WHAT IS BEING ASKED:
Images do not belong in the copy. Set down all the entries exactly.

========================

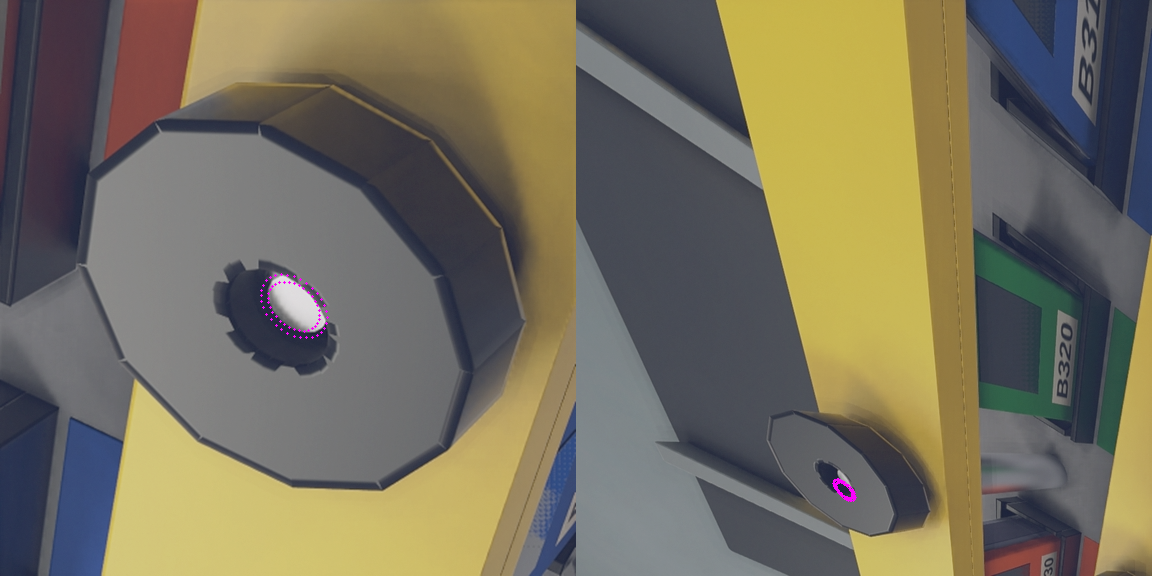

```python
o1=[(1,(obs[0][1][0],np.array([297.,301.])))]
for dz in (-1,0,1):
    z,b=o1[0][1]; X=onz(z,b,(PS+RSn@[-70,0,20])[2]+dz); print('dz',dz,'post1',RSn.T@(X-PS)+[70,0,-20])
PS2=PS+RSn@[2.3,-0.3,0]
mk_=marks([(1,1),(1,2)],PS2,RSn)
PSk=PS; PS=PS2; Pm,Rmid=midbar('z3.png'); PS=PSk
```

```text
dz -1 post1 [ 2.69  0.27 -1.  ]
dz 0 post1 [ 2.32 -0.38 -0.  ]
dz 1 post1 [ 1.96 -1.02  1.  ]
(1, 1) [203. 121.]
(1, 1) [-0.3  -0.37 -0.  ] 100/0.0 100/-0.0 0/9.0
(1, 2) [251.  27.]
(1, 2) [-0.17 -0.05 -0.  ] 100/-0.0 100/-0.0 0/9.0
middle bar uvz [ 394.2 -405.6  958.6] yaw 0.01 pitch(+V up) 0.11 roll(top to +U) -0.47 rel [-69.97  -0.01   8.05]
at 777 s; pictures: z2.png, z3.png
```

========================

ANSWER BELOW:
```python
o1=[(1,(obs[0][1][0],np.array([297.,301.])))]
for dz in (-1,0,1):
    z,b=o1[0][1]; X=onz(z,b,(PS+RSn@[-70,0,20])[2]+dz); print('dz',dz,'post1',RSn.T@(X-PS)+[70,0,-20])
PS2=PS+RSn@[2.3,-0.3,0]
mk_=marks([(1,1),(1,2)],PS2,RSn)
PSk=PS; PS=PS2; Pm,Rmid=midbar('z3.png'); PS=PSk
```

```text
dz -1 post1 [ 2.69  0.27 -1.  ]
dz 0 post1 [ 2.32 -0.38 -0.  ]
dz 1 post1 [ 1.96 -1.02  1.  ]
(1, 1) [203. 121.]
(1, 1) [-0.3  -0.37 -0.  ] 100/0.0 100/-0.0 0/9.0
(1, 2) [251.  27.]
(1, 2) [-0.17 -0.05 -0.  ] 100/-0.0 100/-0.0 0/9.0
middle bar uvz [ 394.2 -405.6  958.6] yaw 0.01 pitch(+V up) 0.11 roll(top to +U) -0.47 rel [-69.97  -0.01   8.05]
at 777 s; pictures: z2.png, z3.png
```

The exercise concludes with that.